Montanari (Unistrasi): "Forse sarà Trump l'Attila che Leone XIV dovrà fermare"

Il rettore dell'ateneo senese: "E' americano ma la parte più bella del suo discorso l'ha fatta in spagnolo. Da bravo pontefice costruisce ponti e non muri"

Marco Decandia

15 Maggio 2025, 07:00

tomaso montanari

"Lo Spirito Santo soffia dove vuole: ne senti la voce, ma non sai da dove viene né dove va". Così Tomaso Montanari, rettore dell’Università per Stranieri di Siena, commenta sugli schermi di La7 l’elezione di papa Leone XIV, primo pontefice americano della storia. Un evento che, secondo lui, segna una svolta profonda, non solo per la Chiesa ma per il mondo intero."
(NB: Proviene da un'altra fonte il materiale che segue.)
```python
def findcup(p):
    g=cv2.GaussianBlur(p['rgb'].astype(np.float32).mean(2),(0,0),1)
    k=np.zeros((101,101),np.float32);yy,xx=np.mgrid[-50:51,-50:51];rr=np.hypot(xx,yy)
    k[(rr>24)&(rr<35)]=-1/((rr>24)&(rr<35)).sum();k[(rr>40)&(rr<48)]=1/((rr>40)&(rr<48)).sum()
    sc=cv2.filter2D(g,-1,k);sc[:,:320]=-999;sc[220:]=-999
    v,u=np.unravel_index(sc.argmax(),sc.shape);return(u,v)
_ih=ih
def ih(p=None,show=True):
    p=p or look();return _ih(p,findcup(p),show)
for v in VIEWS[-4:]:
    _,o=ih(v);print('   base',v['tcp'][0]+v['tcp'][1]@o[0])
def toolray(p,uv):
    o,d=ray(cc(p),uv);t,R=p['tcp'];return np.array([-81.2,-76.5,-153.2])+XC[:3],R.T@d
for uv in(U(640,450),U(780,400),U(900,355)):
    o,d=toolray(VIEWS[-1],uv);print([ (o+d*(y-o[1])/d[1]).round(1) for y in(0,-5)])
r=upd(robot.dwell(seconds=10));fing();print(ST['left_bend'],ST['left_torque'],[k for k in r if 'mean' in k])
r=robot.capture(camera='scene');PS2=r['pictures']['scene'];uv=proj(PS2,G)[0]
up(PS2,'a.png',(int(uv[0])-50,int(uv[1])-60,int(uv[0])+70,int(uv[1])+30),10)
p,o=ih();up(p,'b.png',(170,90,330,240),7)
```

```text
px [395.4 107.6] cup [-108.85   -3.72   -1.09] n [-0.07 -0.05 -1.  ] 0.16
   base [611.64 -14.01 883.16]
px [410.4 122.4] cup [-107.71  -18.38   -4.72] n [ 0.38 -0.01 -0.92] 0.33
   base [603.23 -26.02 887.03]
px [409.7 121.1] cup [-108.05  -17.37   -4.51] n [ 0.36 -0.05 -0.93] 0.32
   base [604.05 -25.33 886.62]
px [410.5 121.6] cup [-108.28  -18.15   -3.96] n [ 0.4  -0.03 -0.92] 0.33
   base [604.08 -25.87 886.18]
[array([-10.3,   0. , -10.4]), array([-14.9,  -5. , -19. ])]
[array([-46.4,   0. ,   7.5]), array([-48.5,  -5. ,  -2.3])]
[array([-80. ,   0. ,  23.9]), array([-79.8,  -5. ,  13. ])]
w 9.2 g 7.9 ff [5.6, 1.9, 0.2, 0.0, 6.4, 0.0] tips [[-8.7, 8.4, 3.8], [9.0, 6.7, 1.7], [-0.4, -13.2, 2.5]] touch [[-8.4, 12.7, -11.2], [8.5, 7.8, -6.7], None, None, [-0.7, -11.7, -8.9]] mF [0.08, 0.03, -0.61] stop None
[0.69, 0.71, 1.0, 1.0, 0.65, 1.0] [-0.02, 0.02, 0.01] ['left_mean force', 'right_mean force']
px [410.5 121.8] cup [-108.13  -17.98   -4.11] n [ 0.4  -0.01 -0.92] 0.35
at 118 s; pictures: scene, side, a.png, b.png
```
"E' la grazia di stato - osserva - quel misterioso passaggio per cui si entra in conclave da cardinale e se ne esce Papa, ma anche persona diversa. Vedremo che tipo di Santo Padre sarà, ma qualcosa è già evidente. La parte più toccante del suo discorso, secondo me, non l’abbiamo sentita: è quella fatta in spagnolo. Non ha parlato in inglese, ma nella lingua del Perù, il Paese che ha scelto come missionario. È stato un gesto di tenerezza e appartenenza verso quella comunità, nella lingua che è stata cancellata dal sito della Casa Bianca da Donald Trump".

Parlare in quell'idioma non è solo una scelta affettiva: è un messaggio. "Il Papa è il pontifex, il costruttore di ponti. E lui ha scelto subito di non alzare muri, ma di costruire legami. In un tempo in cui le chiusure sembrano prevalere, la sua voce ha evocato la possibilità di salvezza anche nel pericolo. Come scriveva Hölderlin, «Dove c’è il pericolo cresce anche ciò che salva». Forse, chissà, è proprio Trump l’Attila da fermare per questo nuovo Leone".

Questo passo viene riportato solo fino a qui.